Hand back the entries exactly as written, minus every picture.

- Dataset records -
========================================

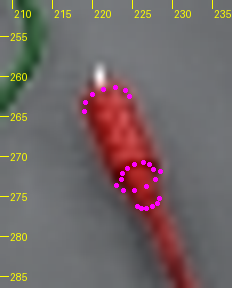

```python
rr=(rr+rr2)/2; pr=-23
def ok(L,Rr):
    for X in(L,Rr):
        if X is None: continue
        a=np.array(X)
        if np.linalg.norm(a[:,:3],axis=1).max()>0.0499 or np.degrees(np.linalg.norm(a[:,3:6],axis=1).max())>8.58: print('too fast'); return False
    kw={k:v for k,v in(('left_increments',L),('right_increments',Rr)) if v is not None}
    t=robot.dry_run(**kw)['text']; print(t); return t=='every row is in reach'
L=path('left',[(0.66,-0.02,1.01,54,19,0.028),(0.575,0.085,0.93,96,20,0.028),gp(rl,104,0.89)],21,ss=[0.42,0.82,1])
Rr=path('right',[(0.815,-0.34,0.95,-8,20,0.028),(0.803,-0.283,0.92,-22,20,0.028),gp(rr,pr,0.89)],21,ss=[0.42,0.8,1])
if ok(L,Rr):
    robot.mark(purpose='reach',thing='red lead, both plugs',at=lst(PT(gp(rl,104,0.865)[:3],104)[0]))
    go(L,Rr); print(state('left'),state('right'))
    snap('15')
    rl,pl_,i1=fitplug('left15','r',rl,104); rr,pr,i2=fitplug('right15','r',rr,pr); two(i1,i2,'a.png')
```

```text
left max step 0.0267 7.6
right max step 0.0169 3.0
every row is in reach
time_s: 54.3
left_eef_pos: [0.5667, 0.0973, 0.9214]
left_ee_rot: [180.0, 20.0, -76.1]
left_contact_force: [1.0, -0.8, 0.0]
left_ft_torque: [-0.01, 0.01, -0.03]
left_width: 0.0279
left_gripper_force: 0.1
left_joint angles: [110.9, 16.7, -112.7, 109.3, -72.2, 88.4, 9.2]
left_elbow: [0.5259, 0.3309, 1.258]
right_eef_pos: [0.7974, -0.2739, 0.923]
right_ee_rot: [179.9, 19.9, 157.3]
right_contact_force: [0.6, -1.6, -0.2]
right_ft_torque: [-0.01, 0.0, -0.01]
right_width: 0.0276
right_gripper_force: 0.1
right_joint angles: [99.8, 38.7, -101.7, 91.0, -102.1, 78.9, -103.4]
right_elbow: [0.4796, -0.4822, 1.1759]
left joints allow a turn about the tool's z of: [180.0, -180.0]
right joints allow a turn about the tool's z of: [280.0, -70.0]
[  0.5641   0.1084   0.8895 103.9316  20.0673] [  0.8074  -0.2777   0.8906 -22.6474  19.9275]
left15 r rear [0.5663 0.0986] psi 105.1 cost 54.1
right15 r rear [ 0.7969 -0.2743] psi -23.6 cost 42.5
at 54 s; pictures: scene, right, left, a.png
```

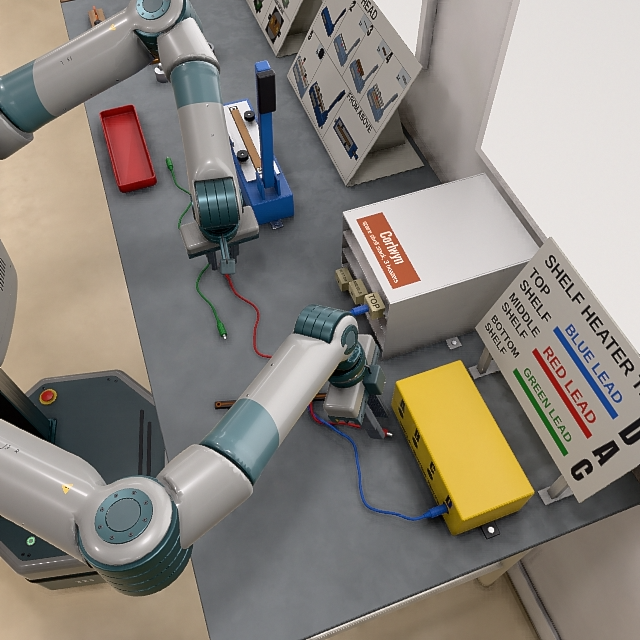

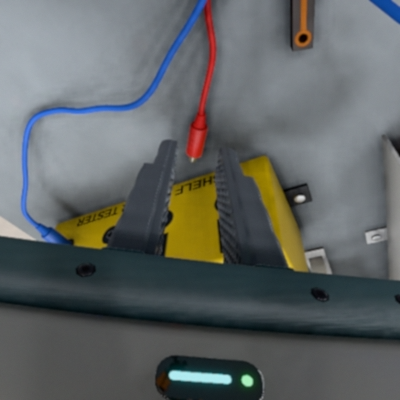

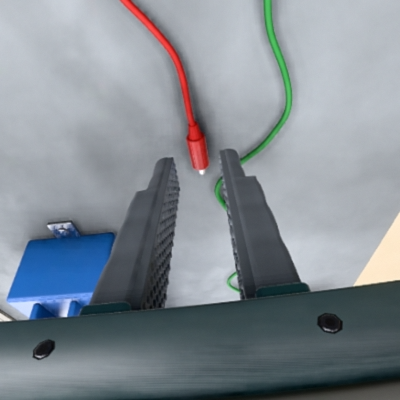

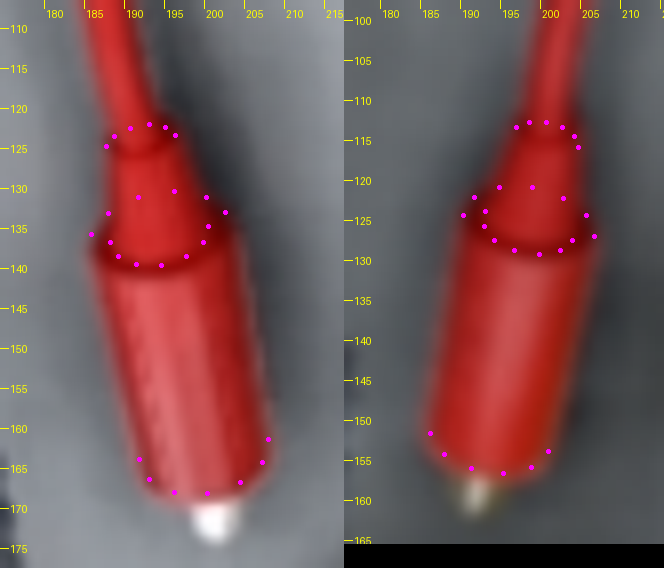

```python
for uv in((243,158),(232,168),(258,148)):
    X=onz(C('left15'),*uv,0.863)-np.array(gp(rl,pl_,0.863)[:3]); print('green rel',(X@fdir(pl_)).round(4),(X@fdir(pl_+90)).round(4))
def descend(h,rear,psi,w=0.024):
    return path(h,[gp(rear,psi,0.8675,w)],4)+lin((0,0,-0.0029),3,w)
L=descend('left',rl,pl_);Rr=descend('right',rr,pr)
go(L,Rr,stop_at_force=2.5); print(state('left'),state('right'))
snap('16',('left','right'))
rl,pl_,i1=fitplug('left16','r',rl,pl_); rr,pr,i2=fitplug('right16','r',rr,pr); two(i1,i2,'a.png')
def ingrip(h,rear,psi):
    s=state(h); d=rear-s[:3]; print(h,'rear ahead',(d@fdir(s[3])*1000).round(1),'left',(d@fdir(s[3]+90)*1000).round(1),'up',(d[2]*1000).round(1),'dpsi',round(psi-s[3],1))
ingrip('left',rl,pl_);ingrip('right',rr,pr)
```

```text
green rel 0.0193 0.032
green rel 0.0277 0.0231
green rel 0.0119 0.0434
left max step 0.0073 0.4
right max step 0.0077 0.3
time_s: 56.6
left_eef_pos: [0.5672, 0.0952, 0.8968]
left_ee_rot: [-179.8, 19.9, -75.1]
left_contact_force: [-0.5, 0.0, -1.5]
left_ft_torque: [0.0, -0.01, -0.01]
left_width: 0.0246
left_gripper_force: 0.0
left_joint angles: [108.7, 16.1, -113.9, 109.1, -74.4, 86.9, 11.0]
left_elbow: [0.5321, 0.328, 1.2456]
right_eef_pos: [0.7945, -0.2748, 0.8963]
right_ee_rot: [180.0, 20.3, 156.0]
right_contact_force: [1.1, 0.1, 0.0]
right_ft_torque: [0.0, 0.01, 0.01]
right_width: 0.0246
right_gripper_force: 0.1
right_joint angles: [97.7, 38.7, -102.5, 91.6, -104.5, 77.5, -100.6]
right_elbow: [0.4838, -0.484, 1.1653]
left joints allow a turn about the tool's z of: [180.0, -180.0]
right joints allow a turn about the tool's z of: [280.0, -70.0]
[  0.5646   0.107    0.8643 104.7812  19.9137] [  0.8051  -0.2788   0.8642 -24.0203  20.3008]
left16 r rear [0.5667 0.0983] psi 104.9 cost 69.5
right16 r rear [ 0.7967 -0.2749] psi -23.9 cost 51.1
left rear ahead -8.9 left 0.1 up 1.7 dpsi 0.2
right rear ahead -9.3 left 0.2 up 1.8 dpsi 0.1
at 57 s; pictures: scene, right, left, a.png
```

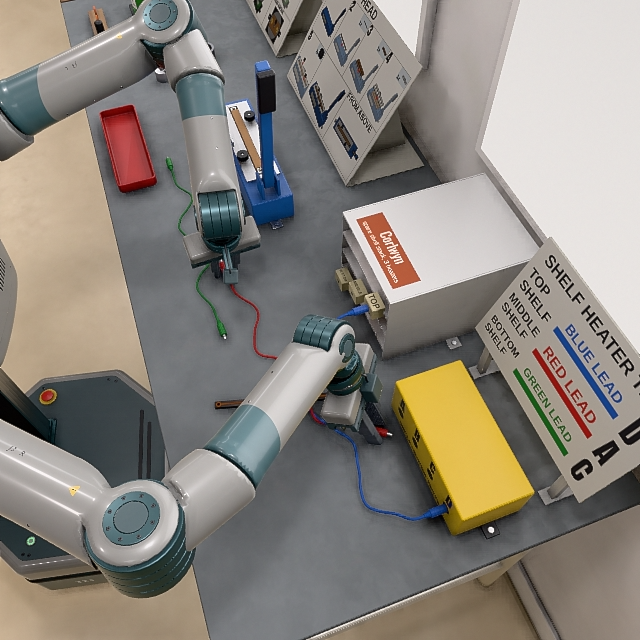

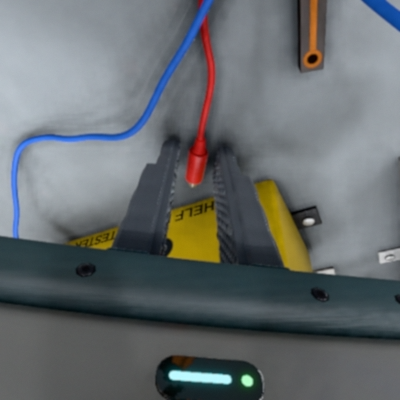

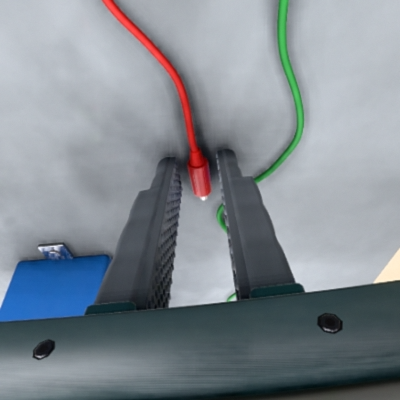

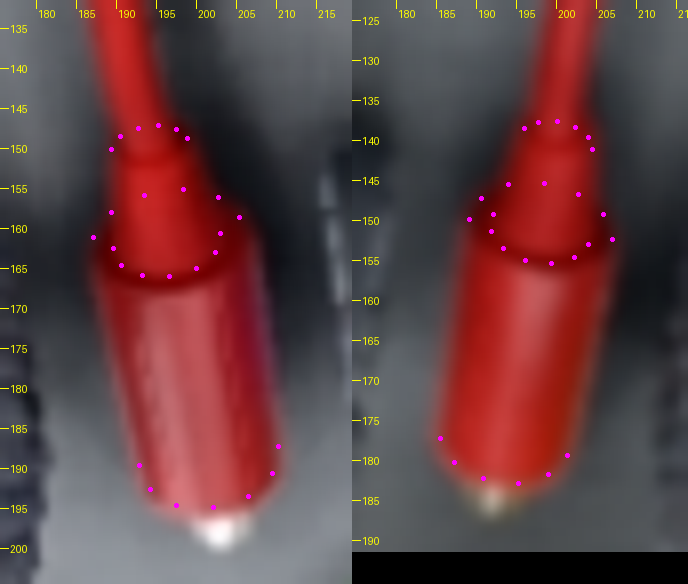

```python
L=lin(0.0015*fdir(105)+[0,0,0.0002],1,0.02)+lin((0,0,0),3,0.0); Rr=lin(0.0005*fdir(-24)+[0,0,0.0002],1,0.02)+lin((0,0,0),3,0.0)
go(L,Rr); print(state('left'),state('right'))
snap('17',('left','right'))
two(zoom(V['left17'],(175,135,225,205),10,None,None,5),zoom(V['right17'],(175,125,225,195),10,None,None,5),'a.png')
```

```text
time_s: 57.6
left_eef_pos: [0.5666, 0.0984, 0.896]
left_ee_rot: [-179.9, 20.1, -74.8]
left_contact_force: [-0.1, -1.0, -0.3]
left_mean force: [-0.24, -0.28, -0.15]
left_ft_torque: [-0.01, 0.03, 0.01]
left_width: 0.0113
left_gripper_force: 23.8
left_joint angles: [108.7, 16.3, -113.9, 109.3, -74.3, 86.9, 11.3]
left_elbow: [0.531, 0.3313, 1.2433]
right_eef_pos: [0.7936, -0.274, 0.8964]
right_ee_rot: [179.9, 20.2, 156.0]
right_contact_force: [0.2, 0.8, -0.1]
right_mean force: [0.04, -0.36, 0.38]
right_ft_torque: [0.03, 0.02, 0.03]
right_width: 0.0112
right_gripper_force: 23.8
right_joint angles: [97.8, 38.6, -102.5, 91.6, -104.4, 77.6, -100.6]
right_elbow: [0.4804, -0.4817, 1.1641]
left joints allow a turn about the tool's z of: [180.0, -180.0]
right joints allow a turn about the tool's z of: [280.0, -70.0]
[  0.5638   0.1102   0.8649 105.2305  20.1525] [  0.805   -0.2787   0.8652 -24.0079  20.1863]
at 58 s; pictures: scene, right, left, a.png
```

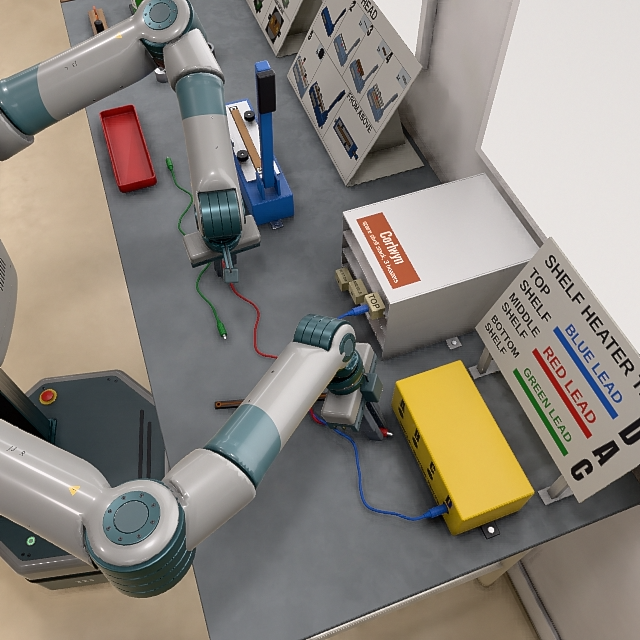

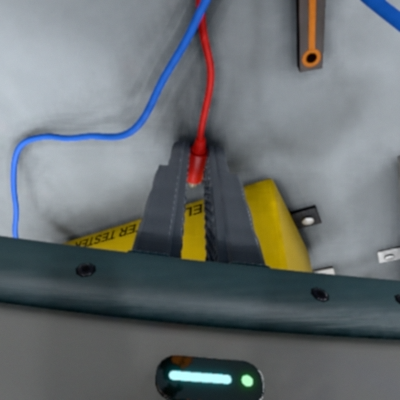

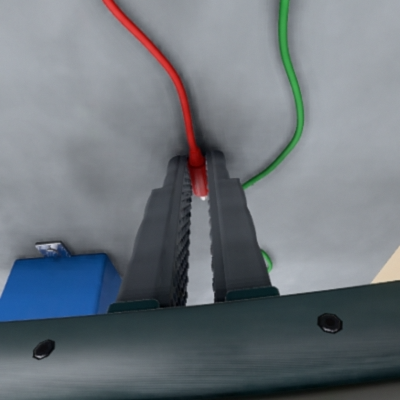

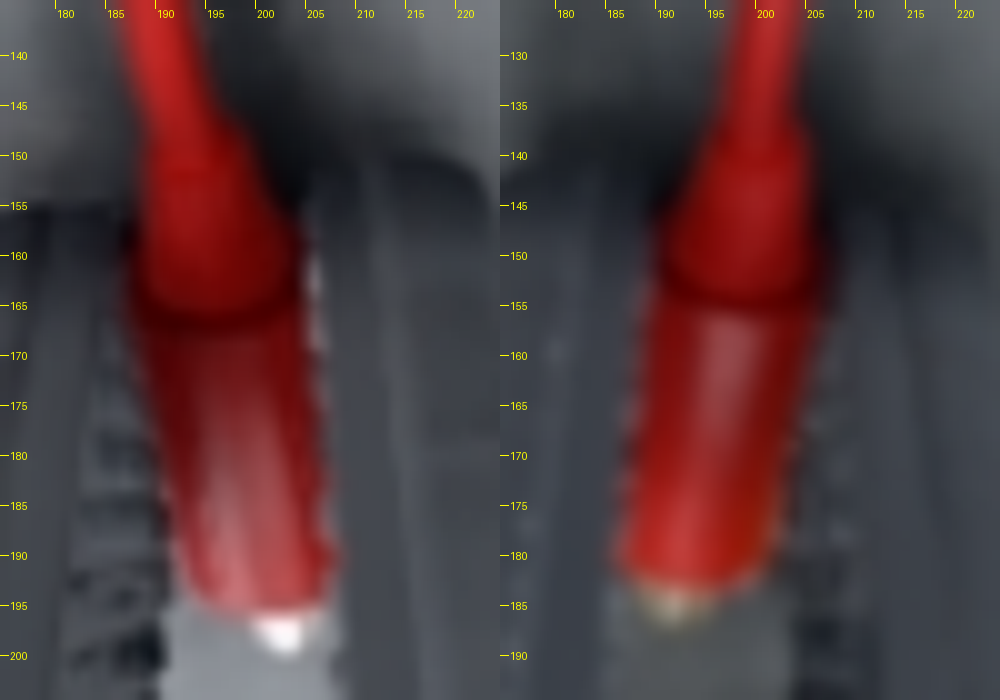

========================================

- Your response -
```python
rr=(rr+rr2)/2; pr=-23
def ok(L,Rr):
    for X in(L,Rr):
        if X is None: continue
        a=np.array(X)
        if np.linalg.norm(a[:,:3],axis=1).max()>0.0499 or np.degrees(np.linalg.norm(a[:,3:6],axis=1).max())>8.58: print('too fast'); return False
    kw={k:v for k,v in(('left_increments',L),('right_increments',Rr)) if v is not None}
    t=robot.dry_run(**kw)['text']; print(t); return t=='every row is in reach'
L=path('left',[(0.66,-0.02,1.01,54,19,0.028),(0.575,0.085,0.93,96,20,0.028),gp(rl,104,0.89)],21,ss=[0.42,0.82,1])
Rr=path('right',[(0.815,-0.34,0.95,-8,20,0.028),(0.803,-0.283,0.92,-22,20,0.028),gp(rr,pr,0.89)],21,ss=[0.42,0.8,1])
if ok(L,Rr):
    robot.mark(purpose='reach',thing='red lead, both plugs',at=lst(PT(gp(rl,104,0.865)[:3],104)[0]))
    go(L,Rr); print(state('left'),state('right'))
    snap('15')
    rl,pl_,i1=fitplug('left15','r',rl,104); rr,pr,i2=fitplug('right15','r',rr,pr); two(i1,i2,'a.png')
```

```text
left max step 0.0267 7.6
right max step 0.0169 3.0
every row is in reach
time_s: 54.3
left_eef_pos: [0.5667, 0.0973, 0.9214]
left_ee_rot: [180.0, 20.0, -76.1]
left_contact_force: [1.0, -0.8, 0.0]
left_ft_torque: [-0.01, 0.01, -0.03]
left_width: 0.0279
left_gripper_force: 0.1
left_joint angles: [110.9, 16.7, -112.7, 109.3, -72.2, 88.4, 9.2]
left_elbow: [0.5259, 0.3309, 1.258]
right_eef_pos: [0.7974, -0.2739, 0.923]
right_ee_rot: [179.9, 19.9, 157.3]
right_contact_force: [0.6, -1.6, -0.2]
right_ft_torque: [-0.01, 0.0, -0.01]
right_width: 0.0276
right_gripper_force: 0.1
right_joint angles: [99.8, 38.7, -101.7, 91.0, -102.1, 78.9, -103.4]
right_elbow: [0.4796, -0.4822, 1.1759]
left joints allow a turn about the tool's z of: [180.0, -180.0]
right joints allow a turn about the tool's z of: [280.0, -70.0]
[  0.5641   0.1084   0.8895 103.9316  20.0673] [  0.8074  -0.2777   0.8906 -22.6474  19.9275]
left15 r rear [0.5663 0.0986] psi 105.1 cost 54.1
right15 r rear [ 0.7969 -0.2743] psi -23.6 cost 42.5
at 54 s; pictures: scene, right, left, a.png
```





```python
for uv in((243,158),(232,168),(258,148)):
    X=onz(C('left15'),*uv,0.863)-np.array(gp(rl,pl_,0.863)[:3]); print('green rel',(X@fdir(pl_)).round(4),(X@fdir(pl_+90)).round(4))
def descend(h,rear,psi,w=0.024):
    return path(h,[gp(rear,psi,0.8675,w)],4)+lin((0,0,-0.0029),3,w)
L=descend('left',rl,pl_);Rr=descend('right',rr,pr)
go(L,Rr,stop_at_force=2.5); print(state('left'),state('right'))
snap('16',('left','right'))
rl,pl_,i1=fitplug('left16','r',rl,pl_); rr,pr,i2=fitplug('right16','r',rr,pr); two(i1,i2,'a.png')
def ingrip(h,rear,psi):
    s=state(h); d=rear-s[:3]; print(h,'rear ahead',(d@fdir(s[3])*1000).round(1),'left',(d@fdir(s[3]+90)*1000).round(1),'up',(d[2]*1000).round(1),'dpsi',round(psi-s[3],1))
ingrip('left',rl,pl_);ingrip('right',rr,pr)
```

```text
green rel 0.0193 0.032
green rel 0.0277 0.0231
green rel 0.0119 0.0434
left max step 0.0073 0.4
right max step 0.0077 0.3
time_s: 56.6
left_eef_pos: [0.5672, 0.0952, 0.8968]
left_ee_rot: [-179.8, 19.9, -75.1]
left_contact_force: [-0.5, 0.0, -1.5]
left_ft_torque: [0.0, -0.01, -0.01]
left_width: 0.0246
left_gripper_force: 0.0
left_joint angles: [108.7, 16.1, -113.9, 109.1, -74.4, 86.9, 11.0]
left_elbow: [0.5321, 0.328, 1.2456]
right_eef_pos: [0.7945, -0.2748, 0.8963]
right_ee_rot: [180.0, 20.3, 156.0]
right_contact_force: [1.1, 0.1, 0.0]
right_ft_torque: [0.0, 0.01, 0.01]
right_width: 0.0246
right_gripper_force: 0.1
right_joint angles: [97.7, 38.7, -102.5, 91.6, -104.5, 77.5, -100.6]
right_elbow: [0.4838, -0.484, 1.1653]
left joints allow a turn about the tool's z of: [180.0, -180.0]
right joints allow a turn about the tool's z of: [280.0, -70.0]
[  0.5646   0.107    0.8643 104.7812  19.9137] [  0.8051  -0.2788   0.8642 -24.0203  20.3008]
left16 r rear [0.5667 0.0983] psi 104.9 cost 69.5
right16 r rear [ 0.7967 -0.2749] psi -23.9 cost 51.1
left rear ahead -8.9 left 0.1 up 1.7 dpsi 0.2
right rear ahead -9.3 left 0.2 up 1.8 dpsi 0.1
at 57 s; pictures: scene, right, left, a.png
```





```python
L=lin(0.0015*fdir(105)+[0,0,0.0002],1,0.02)+lin((0,0,0),3,0.0); Rr=lin(0.0005*fdir(-24)+[0,0,0.0002],1,0.02)+lin((0,0,0),3,0.0)
go(L,Rr); print(state('left'),state('right'))
snap('17',('left','right'))
two(zoom(V['left17'],(175,135,225,205),10,None,None,5),zoom(V['right17'],(175,125,225,195),10,None,None,5),'a.png')
```

```text
time_s: 57.6
left_eef_pos: [0.5666, 0.0984, 0.896]
left_ee_rot: [-179.9, 20.1, -74.8]
left_contact_force: [-0.1, -1.0, -0.3]
left_mean force: [-0.24, -0.28, -0.15]
left_ft_torque: [-0.01, 0.03, 0.01]
left_width: 0.0113
left_gripper_force: 23.8
left_joint angles: [108.7, 16.3, -113.9, 109.3, -74.3, 86.9, 11.3]
left_elbow: [0.531, 0.3313, 1.2433]
right_eef_pos: [0.7936, -0.274, 0.8964]
right_ee_rot: [179.9, 20.2, 156.0]
right_contact_force: [0.2, 0.8, -0.1]
right_mean force: [0.04, -0.36, 0.38]
right_ft_torque: [0.03, 0.02, 0.03]
right_width: 0.0112
right_gripper_force: 23.8
right_joint angles: [97.8, 38.6, -102.5, 91.6, -104.4, 77.6, -100.6]
right_elbow: [0.4804, -0.4817, 1.1641]
left joints allow a turn about the tool's z of: [180.0, -180.0]
right joints allow a turn about the tool's z of: [280.0, -70.0]
[  0.5638   0.1102   0.8649 105.2305  20.1525] [  0.805   -0.2787   0.8652 -24.0079  20.1863]
at 58 s; pictures: scene, right, left, a.png
```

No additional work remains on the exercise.